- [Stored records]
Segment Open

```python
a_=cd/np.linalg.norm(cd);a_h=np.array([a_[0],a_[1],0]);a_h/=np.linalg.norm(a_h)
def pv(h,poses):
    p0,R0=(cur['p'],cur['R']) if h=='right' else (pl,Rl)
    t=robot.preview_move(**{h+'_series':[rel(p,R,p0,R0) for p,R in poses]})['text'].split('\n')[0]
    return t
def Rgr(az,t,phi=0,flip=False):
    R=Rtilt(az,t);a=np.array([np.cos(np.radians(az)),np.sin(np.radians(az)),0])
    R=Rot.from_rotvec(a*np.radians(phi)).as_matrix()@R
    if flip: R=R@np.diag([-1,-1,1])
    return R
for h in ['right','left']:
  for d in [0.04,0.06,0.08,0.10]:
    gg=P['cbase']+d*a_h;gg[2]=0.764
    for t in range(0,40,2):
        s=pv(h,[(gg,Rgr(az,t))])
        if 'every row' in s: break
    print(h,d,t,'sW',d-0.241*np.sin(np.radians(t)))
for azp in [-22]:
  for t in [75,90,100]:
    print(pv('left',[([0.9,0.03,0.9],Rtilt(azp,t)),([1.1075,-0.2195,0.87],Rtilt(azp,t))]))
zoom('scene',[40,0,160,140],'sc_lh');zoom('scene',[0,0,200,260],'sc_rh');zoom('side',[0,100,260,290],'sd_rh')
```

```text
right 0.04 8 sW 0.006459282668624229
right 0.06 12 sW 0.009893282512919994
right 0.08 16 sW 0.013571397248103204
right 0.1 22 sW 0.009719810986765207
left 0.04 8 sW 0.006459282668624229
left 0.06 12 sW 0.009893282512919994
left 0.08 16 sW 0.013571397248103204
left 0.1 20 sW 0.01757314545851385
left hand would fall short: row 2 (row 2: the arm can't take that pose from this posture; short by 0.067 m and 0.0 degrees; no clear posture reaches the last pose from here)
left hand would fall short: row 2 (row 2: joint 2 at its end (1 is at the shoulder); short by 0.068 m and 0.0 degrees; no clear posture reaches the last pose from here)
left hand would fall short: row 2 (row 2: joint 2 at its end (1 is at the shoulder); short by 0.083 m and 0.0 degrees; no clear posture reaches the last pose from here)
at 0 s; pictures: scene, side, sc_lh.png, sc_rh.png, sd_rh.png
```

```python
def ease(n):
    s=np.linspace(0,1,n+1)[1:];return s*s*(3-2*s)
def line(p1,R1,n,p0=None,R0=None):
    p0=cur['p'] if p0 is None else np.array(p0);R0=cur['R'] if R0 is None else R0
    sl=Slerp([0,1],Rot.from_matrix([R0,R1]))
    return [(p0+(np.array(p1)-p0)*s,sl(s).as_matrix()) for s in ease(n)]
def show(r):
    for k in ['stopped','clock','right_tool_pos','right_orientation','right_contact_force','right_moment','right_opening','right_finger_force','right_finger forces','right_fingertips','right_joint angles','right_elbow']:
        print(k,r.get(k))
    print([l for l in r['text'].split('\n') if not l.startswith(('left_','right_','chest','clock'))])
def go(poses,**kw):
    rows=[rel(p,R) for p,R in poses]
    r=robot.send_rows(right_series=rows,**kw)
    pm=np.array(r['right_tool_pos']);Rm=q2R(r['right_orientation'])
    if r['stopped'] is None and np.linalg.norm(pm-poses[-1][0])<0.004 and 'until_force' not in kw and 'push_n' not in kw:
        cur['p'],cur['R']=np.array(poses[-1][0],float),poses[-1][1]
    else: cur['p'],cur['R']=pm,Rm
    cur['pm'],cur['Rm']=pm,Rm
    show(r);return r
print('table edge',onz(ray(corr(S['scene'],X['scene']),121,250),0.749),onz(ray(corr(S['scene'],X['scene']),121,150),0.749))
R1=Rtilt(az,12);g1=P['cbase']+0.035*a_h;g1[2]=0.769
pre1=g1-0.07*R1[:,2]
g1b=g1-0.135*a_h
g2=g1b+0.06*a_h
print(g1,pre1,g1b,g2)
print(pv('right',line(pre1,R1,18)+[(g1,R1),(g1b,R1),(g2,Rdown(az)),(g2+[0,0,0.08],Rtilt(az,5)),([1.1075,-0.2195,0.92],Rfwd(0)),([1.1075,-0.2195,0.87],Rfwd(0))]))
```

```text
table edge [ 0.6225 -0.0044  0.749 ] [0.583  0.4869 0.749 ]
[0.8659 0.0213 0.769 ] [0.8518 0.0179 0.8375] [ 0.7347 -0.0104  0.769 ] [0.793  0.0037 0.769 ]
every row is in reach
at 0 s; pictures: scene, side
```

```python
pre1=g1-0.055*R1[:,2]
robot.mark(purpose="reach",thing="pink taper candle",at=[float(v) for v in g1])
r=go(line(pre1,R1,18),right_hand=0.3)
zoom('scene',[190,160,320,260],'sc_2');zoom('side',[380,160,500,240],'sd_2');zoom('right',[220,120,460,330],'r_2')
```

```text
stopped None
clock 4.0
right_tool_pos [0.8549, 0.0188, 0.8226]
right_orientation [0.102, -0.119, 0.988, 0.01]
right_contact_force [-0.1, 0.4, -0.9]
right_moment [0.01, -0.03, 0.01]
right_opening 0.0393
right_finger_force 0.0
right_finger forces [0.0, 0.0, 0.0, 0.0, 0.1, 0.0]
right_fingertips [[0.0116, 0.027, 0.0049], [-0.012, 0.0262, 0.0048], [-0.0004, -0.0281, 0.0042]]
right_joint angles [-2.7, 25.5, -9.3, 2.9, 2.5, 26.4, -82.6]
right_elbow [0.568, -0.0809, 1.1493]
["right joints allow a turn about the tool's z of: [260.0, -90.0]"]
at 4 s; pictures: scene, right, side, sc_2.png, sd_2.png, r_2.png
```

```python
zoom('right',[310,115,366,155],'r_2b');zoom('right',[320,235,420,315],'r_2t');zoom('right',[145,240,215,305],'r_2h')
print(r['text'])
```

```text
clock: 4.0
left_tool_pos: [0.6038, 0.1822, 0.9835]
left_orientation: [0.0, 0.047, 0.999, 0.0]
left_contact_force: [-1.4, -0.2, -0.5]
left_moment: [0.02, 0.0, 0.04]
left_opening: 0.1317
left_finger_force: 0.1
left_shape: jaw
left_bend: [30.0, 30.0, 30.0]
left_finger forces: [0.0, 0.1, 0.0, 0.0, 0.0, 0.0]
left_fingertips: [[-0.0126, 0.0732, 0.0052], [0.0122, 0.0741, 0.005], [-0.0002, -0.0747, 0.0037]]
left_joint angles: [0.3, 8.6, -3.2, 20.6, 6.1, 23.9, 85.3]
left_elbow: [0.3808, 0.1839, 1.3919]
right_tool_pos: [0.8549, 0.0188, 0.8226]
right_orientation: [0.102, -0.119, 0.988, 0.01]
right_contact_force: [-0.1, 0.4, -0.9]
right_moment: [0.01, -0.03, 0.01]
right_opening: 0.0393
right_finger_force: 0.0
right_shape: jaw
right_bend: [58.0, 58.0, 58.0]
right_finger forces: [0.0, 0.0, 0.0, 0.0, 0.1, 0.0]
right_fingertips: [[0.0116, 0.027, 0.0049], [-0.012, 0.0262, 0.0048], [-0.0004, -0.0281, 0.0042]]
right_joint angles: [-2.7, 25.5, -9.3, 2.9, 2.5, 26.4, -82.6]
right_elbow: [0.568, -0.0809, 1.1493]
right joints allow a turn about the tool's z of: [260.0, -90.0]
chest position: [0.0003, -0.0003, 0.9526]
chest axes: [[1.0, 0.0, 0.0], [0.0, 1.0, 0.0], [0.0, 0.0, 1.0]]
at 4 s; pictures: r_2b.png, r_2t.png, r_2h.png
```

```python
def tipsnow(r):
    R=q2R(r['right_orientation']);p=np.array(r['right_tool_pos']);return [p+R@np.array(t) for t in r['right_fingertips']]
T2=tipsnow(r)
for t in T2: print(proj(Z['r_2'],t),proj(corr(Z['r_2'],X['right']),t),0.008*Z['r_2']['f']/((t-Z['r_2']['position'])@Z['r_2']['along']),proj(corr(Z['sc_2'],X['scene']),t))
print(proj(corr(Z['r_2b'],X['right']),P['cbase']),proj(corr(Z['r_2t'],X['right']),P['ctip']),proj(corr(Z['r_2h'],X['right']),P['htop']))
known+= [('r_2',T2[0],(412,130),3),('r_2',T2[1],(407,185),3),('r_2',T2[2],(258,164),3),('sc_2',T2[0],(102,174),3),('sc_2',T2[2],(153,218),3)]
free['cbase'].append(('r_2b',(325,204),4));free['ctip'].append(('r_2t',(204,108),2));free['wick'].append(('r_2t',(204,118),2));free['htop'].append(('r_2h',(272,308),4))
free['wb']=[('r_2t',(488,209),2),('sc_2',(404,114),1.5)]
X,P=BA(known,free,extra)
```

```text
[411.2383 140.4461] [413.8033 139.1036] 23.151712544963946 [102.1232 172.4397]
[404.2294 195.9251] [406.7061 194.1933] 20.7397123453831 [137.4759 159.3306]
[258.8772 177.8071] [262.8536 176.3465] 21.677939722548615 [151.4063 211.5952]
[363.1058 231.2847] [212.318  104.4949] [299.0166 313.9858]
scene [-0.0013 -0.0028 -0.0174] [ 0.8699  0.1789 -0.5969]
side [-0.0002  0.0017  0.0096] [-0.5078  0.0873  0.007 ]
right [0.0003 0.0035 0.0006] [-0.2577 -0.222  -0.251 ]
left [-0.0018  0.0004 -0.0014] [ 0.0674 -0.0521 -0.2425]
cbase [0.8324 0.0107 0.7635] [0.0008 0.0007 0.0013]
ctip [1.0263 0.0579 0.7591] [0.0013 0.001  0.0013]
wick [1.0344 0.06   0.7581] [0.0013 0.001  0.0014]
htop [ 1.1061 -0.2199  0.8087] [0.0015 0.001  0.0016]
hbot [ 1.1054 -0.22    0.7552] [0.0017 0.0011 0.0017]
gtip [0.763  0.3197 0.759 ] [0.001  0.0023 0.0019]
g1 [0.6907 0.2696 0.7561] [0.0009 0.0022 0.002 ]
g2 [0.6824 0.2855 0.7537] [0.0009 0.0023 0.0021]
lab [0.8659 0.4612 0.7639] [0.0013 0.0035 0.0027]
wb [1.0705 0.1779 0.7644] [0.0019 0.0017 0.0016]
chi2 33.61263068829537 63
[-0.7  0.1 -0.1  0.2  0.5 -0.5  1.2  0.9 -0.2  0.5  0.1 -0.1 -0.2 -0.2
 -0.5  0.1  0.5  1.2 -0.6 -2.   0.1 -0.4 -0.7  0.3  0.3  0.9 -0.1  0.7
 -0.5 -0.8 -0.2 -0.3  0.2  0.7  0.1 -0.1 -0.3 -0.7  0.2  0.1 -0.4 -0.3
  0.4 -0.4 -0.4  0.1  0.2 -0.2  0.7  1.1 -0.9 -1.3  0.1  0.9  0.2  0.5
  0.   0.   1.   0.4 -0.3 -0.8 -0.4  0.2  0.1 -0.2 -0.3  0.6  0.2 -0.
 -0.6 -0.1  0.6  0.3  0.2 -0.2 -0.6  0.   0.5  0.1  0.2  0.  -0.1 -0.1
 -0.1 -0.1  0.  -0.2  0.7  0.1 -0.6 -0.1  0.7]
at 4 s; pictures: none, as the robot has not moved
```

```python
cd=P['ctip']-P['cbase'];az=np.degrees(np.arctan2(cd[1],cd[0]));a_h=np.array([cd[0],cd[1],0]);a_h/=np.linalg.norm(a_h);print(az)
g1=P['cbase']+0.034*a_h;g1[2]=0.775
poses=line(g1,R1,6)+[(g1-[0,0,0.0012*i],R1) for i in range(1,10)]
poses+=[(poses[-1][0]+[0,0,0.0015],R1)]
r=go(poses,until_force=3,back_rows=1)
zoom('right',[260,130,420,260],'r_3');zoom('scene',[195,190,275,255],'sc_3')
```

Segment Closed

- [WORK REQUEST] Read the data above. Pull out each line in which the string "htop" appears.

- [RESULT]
print(proj(corr(Z['r_2b'],X['right']),P['cbase']),proj(corr(Z['r_2t'],X['right']),P['ctip']),proj(corr(Z['r_2h'],X['right']),P['htop']))
free['cbase'].append(('r_2b',(325,204),4));free['ctip'].append(('r_2t',(204,108),2));free['wick'].append(('r_2t',(204,118),2));free['htop'].append(('r_2h',(272,308),4))
htop [ 1.1061 -0.2199  0.8087] [0.0015 0.001  0.0016]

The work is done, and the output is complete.